The Supreme Court still relies on cases associated with inequality, citing them with approval.  “We are appalled by Supreme Court decisions in the Dred Scott case, Plessy v. Ferguson, Korematsu.  Those cases have all been overruled and rejected as repugnant judicial missteps – but the cases that do the same thing in the very same kind of language pertaining to Indians have never been reversed.  They remain good law that is still relied upon today.” 

Echo-Hawk believes that American Indian history is at a point of transformative change, what he calls a “human rights era” in law and policy.  He believes that American Indians have progressed as far as they can under current US legal precedents, and must aim higher: according to Echo-Hawk, the next step is a constitutional amendment recognizing indigenous rights for American indigenous peoples as fundamental human rights.

Echo-Hawk acknowledges that this is an ambitious undertaking: “It’s a very huge change and it would lead to thinking of Native-American rights as inherent human rights.”  He argues, however, that the UN Declaration on the Rights of Indigenous Peoples provides both an impetus and a model for that effort. 

He also argues that seeing Native Americans as colonized people – and American history as colonialist history – would be an important and challenging move forward for the United States as a whole.    

“When we think of genocide, we think of that occurring in distant lands – it’s been with us since day one, but we never think of genocide in our own country.  Many Americans would rise up in anger at the very idea that our nation committed genocide against indigenous peoples – but if you apply the definition of genocide from the 1948 UN genocide convention, most observers would conclude that acts of genocide did in fact take place.” 

Echo-Hawk sees universities as sharing an important role in this reconciliation process.  Universities are focal points for research and public debate, as well as sites for collaboration, intellectual exchange, and community outreach.  Through cooperative efforts like WyCEHG’s work with the Wind River Reservation community and HPAIRI, the University of Wyoming can assist in this important process. 

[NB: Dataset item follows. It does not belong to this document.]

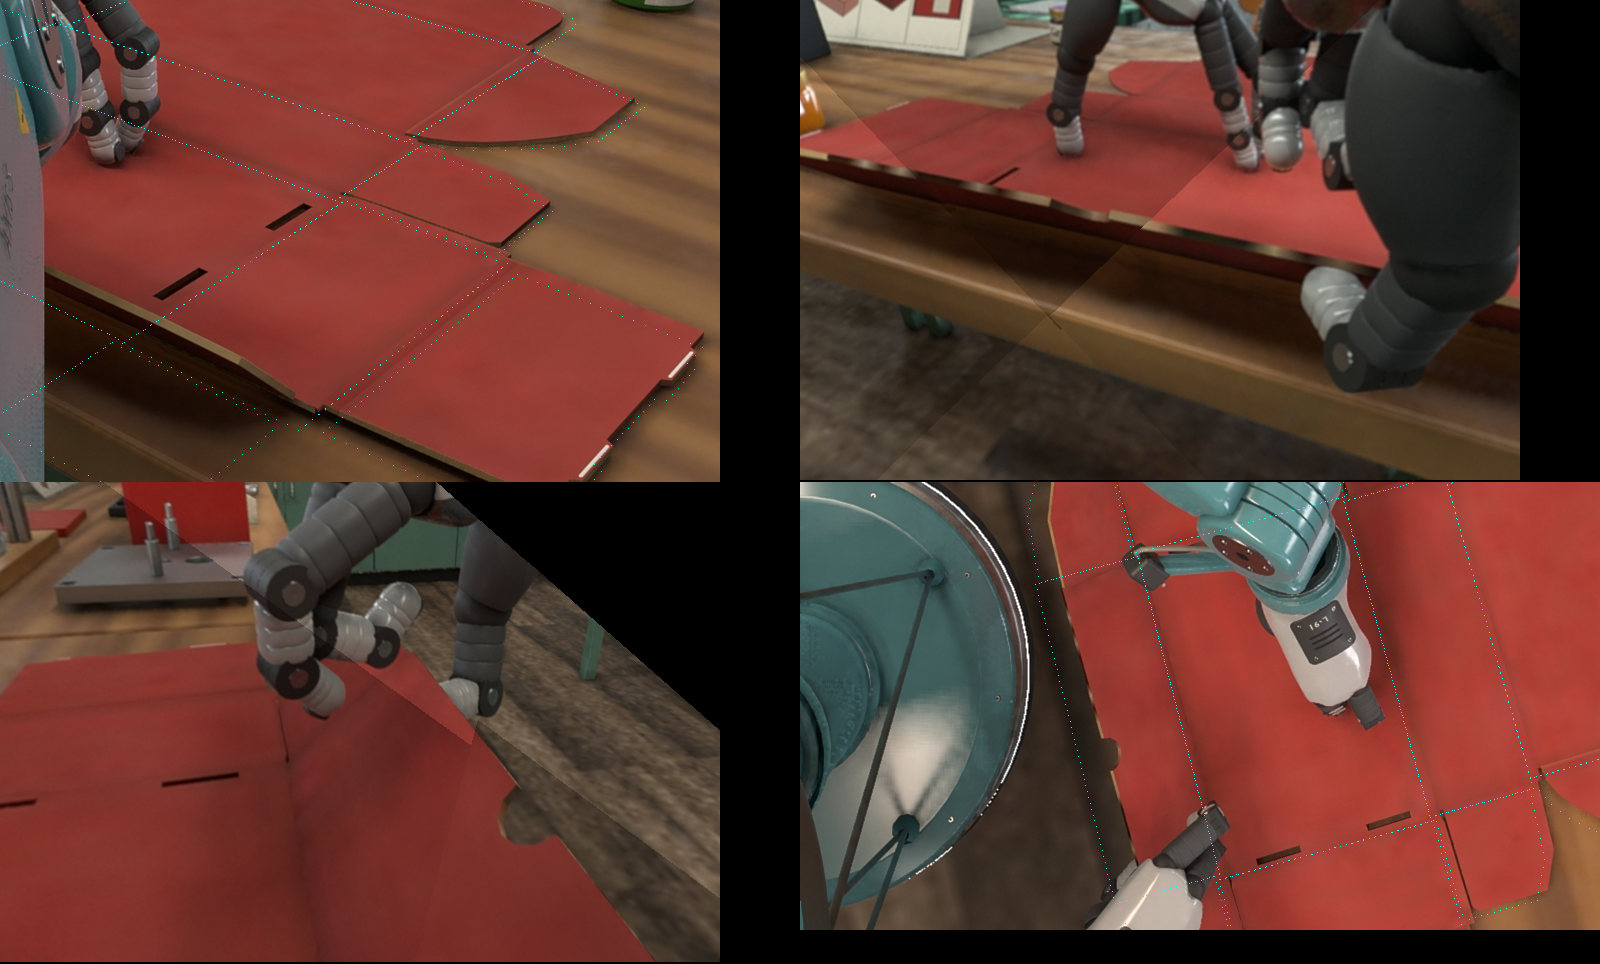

After Echo-Hawk’s address, I spoke with Judith Antell, Director Emerita of the American Indian Studies Program at UW; and Torivio Fodder, a postdoctoral researcher in the American Indian Studies Department.  Judith is director of HPAIRI, and both have been instrumental in the creation of HPAIRI.  They were very pleased to welcome Walter Echo-Hawk to UW. 

As Judith explained, “We brought Walter here because his work really dovetails with the thinking behind the creation of HPAIRI.  We hope to foster goodwill and help the university develop its relationships with tribes in the region, supporting indigenous sovereignty in the process.”

HPAIRI also arranged a lunch for Echo-Hawk and UW students.   Torivio pointed out that face-to-face interactions are valuable: “Students can see that this is a human being, a man who has kids of his own.  It really humanizes this scholarly mystery that a lot of people have, how do you become a Ph.D., how do you write articles.” 

Torivio spoke to HPAIRI’s importance from his perspective as a researcher: “We refer to exploitative research practices as ‘extractive research,’” taking without offering anything in return.  “We’re learning how to treat contributions from American Indian tribal communities with respect, to give that information back to the communities.  We’re in the business of building relationships, trust, and mutual respect.”